Bush said Congress needs to pass a war funding bill that is not “loaded up” with unrelated domestic spending.
The Senate on May 22 ignored Bush’s veto threat and added tens of billions of dollars for veterans and the unemployed to his Iraq war spending bill. A majority of Republicans broke ranks with Bush on a veto-proof 75-22 vote while adding more than $10 billion for various other domestic programs, including heating subsidies for the poor, wildfire fighting, road and bridge repair and health research.
Bush has enough GOP support in the House to sustain a veto. But the spectacle of 25 Senate Republicans abandoning the White House and voting to extend jobless benefits by 13 weeks and boost the GI Bill to provide veterans enough money to pay for a four-year education at a public institution made it plain that Bush’s influence is waning.
Bush voiced his opposition to a plan to expand the GI bill to guarantee full college scholarships for people with three years of military service. The administration opposes the expansion, saying that offering such a benefit after only three years of service would encourage members of the military to leave after only one enlistment.
The Democratic-led Senate has passed the measure, sponsored by Sen. Jim Webb, D-Va., on a 75-22 vote. Republicans have proposed a bill to increase benefits commensurate with a veteran’s length of service.
Bush also reprimanded Congress over an intelligence law that expired more than three months ago.
The law is intended to help the government pursue suspected terrorists by making it easier to eavesdrop on international phone calls and e-mails between foreigners abroad and Americans in the U.S. Efforts to renew the law have been tied up for months, primarily because of a dispute over how to resolve roughly 40 civil lawsuits filed against telecommunications companies that allegedly cooperated in the so-called warrantless wiretapping program.
On trade, Bush is pushing lawmakers to approve a free-trade deal with Colombia.
Bush has said the House’s decision to block a vote on a Colombia free trade agreement was a serious error and urged Congress to reconsider.

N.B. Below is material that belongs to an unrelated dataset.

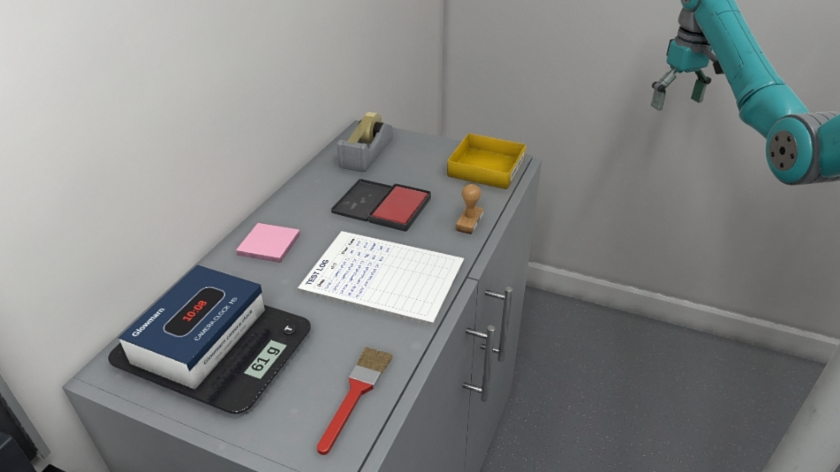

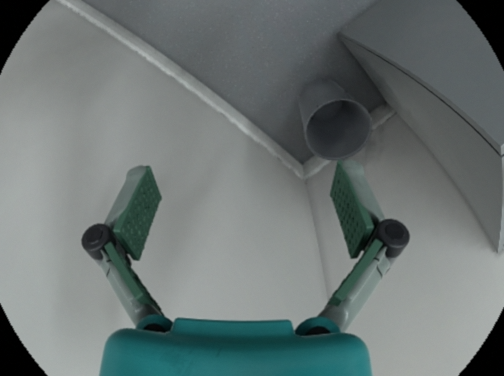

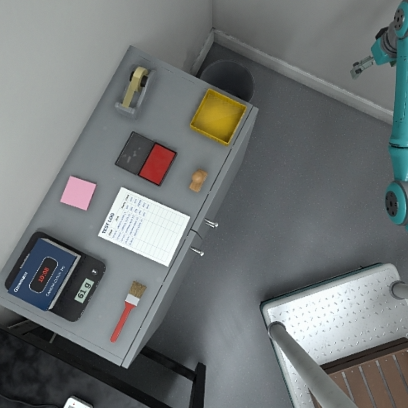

Democrats have cited the continued violence against organized labor in Colombia and differences with the administration over how to extend a program that helps U.S. workers displaced by foreign competition.
The president argues that the U.S. must show its support for Colombian President Alvaro Uribe, who is working to transform his country from a near-failed state to a stable democracy with a growing economy and has been a partner with the United States in fighting drugs and terrorism.
“Unless this agreement is brought up for a vote, it will die,” the president said.